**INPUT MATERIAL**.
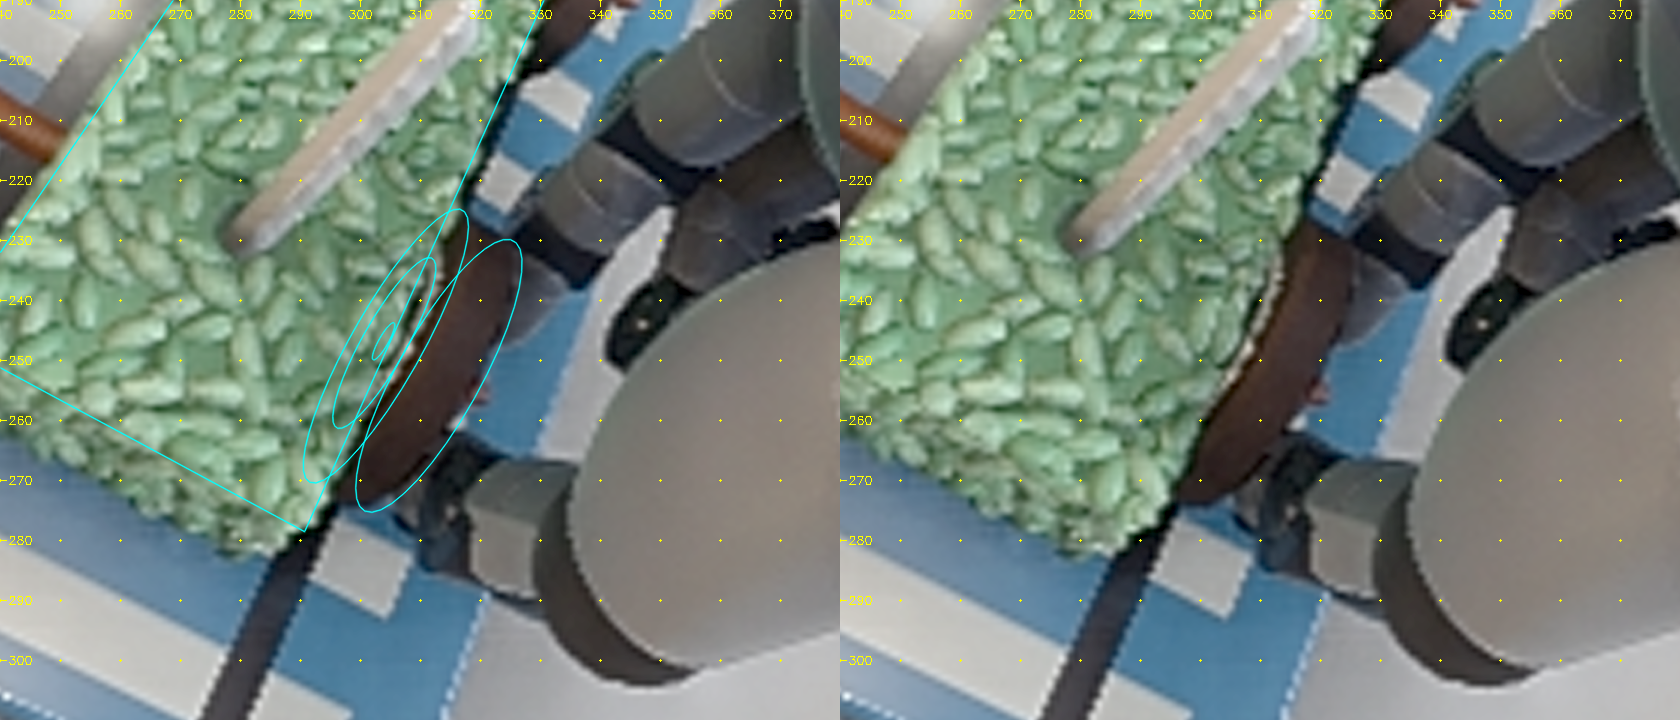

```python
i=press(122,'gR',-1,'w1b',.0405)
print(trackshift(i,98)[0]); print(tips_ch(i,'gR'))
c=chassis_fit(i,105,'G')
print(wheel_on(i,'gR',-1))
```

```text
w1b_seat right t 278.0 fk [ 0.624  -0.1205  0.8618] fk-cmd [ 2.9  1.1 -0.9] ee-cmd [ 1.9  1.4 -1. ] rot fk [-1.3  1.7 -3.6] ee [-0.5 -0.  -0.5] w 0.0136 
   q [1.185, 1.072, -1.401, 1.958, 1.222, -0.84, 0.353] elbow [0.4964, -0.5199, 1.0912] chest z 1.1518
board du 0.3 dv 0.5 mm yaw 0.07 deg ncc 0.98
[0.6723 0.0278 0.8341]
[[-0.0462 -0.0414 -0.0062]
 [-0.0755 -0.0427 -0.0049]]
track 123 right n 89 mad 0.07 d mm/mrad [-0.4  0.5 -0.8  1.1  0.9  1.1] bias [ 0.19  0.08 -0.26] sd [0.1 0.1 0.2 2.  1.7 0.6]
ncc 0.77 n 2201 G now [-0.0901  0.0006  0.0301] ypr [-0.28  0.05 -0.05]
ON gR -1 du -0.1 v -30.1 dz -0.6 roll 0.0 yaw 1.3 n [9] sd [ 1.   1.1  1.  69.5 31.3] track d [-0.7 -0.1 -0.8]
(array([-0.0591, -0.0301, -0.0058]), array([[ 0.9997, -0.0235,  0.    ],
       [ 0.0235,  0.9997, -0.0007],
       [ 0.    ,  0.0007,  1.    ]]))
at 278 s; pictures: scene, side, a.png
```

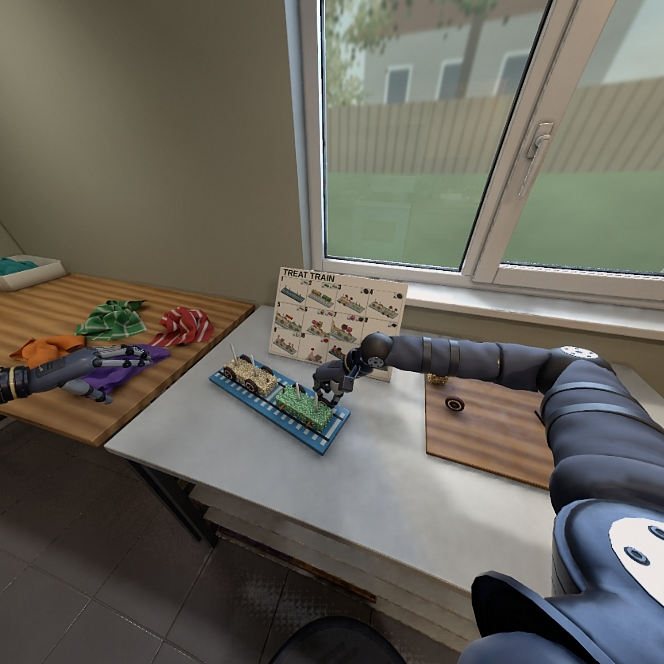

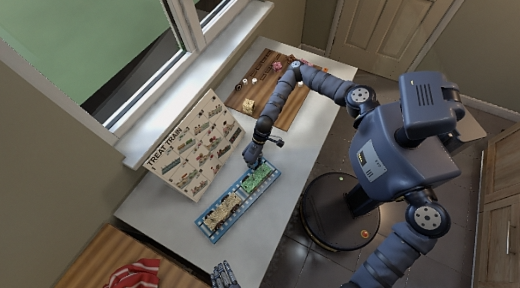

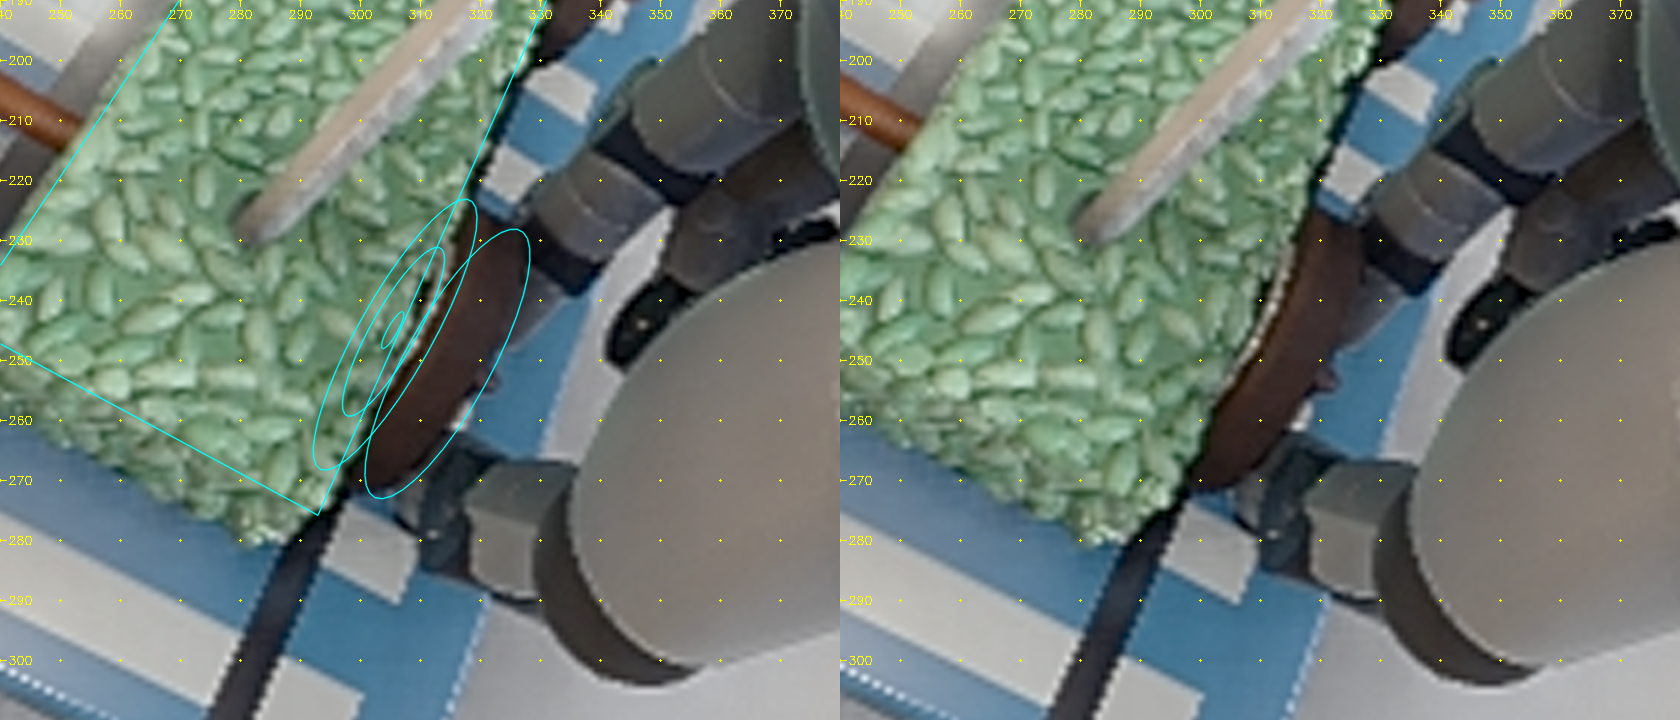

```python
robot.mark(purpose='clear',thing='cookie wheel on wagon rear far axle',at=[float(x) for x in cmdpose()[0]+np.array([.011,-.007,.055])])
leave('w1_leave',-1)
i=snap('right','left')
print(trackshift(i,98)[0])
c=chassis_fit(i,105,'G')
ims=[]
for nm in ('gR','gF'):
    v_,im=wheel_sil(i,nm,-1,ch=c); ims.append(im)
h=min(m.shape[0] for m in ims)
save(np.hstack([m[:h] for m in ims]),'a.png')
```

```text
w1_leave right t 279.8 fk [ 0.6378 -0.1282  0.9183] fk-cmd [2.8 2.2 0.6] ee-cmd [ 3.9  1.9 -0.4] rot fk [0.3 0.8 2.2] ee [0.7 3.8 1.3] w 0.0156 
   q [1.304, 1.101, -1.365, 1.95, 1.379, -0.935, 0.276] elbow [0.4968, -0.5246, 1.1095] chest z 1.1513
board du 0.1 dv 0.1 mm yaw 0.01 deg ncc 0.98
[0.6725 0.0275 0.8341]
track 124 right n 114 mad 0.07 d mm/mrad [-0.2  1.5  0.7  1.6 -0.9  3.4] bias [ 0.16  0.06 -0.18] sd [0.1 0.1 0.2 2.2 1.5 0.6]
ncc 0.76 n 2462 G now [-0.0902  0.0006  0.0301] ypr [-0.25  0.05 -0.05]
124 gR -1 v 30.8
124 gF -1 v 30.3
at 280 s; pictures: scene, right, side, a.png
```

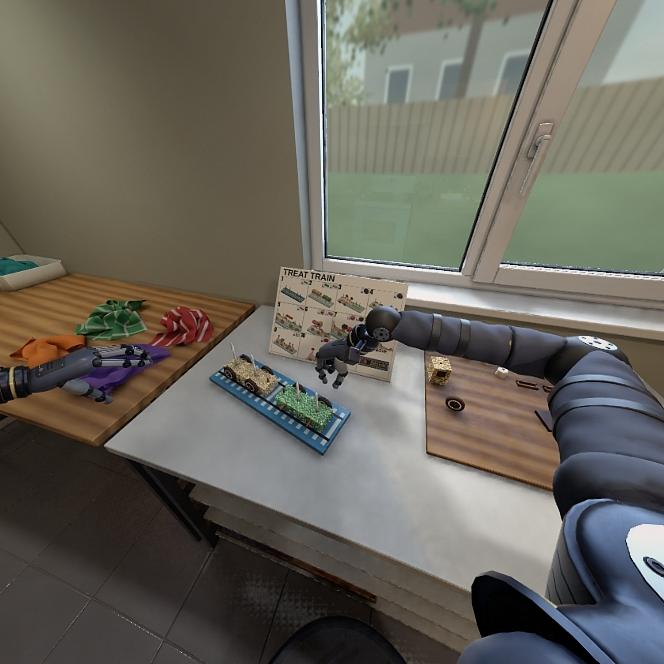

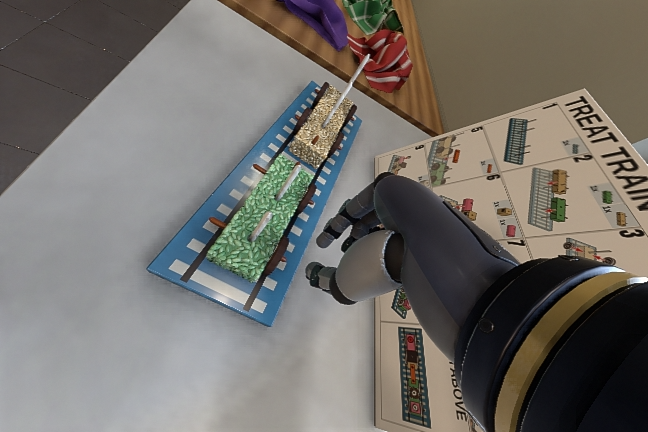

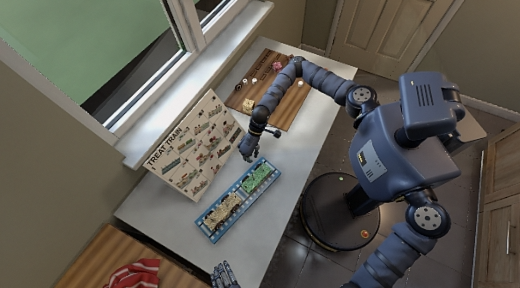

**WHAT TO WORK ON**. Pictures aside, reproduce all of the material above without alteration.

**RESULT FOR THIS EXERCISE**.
```python
i=press(122,'gR',-1,'w1b',.0405)
print(trackshift(i,98)[0]); print(tips_ch(i,'gR'))
c=chassis_fit(i,105,'G')
print(wheel_on(i,'gR',-1))
```

```text
w1b_seat right t 278.0 fk [ 0.624  -0.1205  0.8618] fk-cmd [ 2.9  1.1 -0.9] ee-cmd [ 1.9  1.4 -1. ] rot fk [-1.3  1.7 -3.6] ee [-0.5 -0.  -0.5] w 0.0136 
   q [1.185, 1.072, -1.401, 1.958, 1.222, -0.84, 0.353] elbow [0.4964, -0.5199, 1.0912] chest z 1.1518
board du 0.3 dv 0.5 mm yaw 0.07 deg ncc 0.98
[0.6723 0.0278 0.8341]
[[-0.0462 -0.0414 -0.0062]
 [-0.0755 -0.0427 -0.0049]]
track 123 right n 89 mad 0.07 d mm/mrad [-0.4  0.5 -0.8  1.1  0.9  1.1] bias [ 0.19  0.08 -0.26] sd [0.1 0.1 0.2 2.  1.7 0.6]
ncc 0.77 n 2201 G now [-0.0901  0.0006  0.0301] ypr [-0.28  0.05 -0.05]
ON gR -1 du -0.1 v -30.1 dz -0.6 roll 0.0 yaw 1.3 n [9] sd [ 1.   1.1  1.  69.5 31.3] track d [-0.7 -0.1 -0.8]
(array([-0.0591, -0.0301, -0.0058]), array([[ 0.9997, -0.0235,  0.    ],
       [ 0.0235,  0.9997, -0.0007],
       [ 0.    ,  0.0007,  1.    ]]))
at 278 s; pictures: scene, side, a.png
```




```python
robot.mark(purpose='clear',thing='cookie wheel on wagon rear far axle',at=[float(x) for x in cmdpose()[0]+np.array([.011,-.007,.055])])
leave('w1_leave',-1)
i=snap('right','left')
print(trackshift(i,98)[0])
c=chassis_fit(i,105,'G')
ims=[]
for nm in ('gR','gF'):
    v_,im=wheel_sil(i,nm,-1,ch=c); ims.append(im)
h=min(m.shape[0] for m in ims)
save(np.hstack([m[:h] for m in ims]),'a.png')
```

```text
w1_leave right t 279.8 fk [ 0.6378 -0.1282  0.9183] fk-cmd [2.8 2.2 0.6] ee-cmd [ 3.9  1.9 -0.4] rot fk [0.3 0.8 2.2] ee [0.7 3.8 1.3] w 0.0156 
   q [1.304, 1.101, -1.365, 1.95, 1.379, -0.935, 0.276] elbow [0.4968, -0.5246, 1.1095] chest z 1.1513
board du 0.1 dv 0.1 mm yaw 0.01 deg ncc 0.98
[0.6725 0.0275 0.8341]
track 124 right n 114 mad 0.07 d mm/mrad [-0.2  1.5  0.7  1.6 -0.9  3.4] bias [ 0.16  0.06 -0.18] sd [0.1 0.1 0.2 2.2 1.5 0.6]
ncc 0.76 n 2462 G now [-0.0902  0.0006  0.0301] ypr [-0.25  0.05 -0.05]
124 gR -1 v 30.8
124 gF -1 v 30.3
at 280 s; pictures: scene, right, side, a.png
```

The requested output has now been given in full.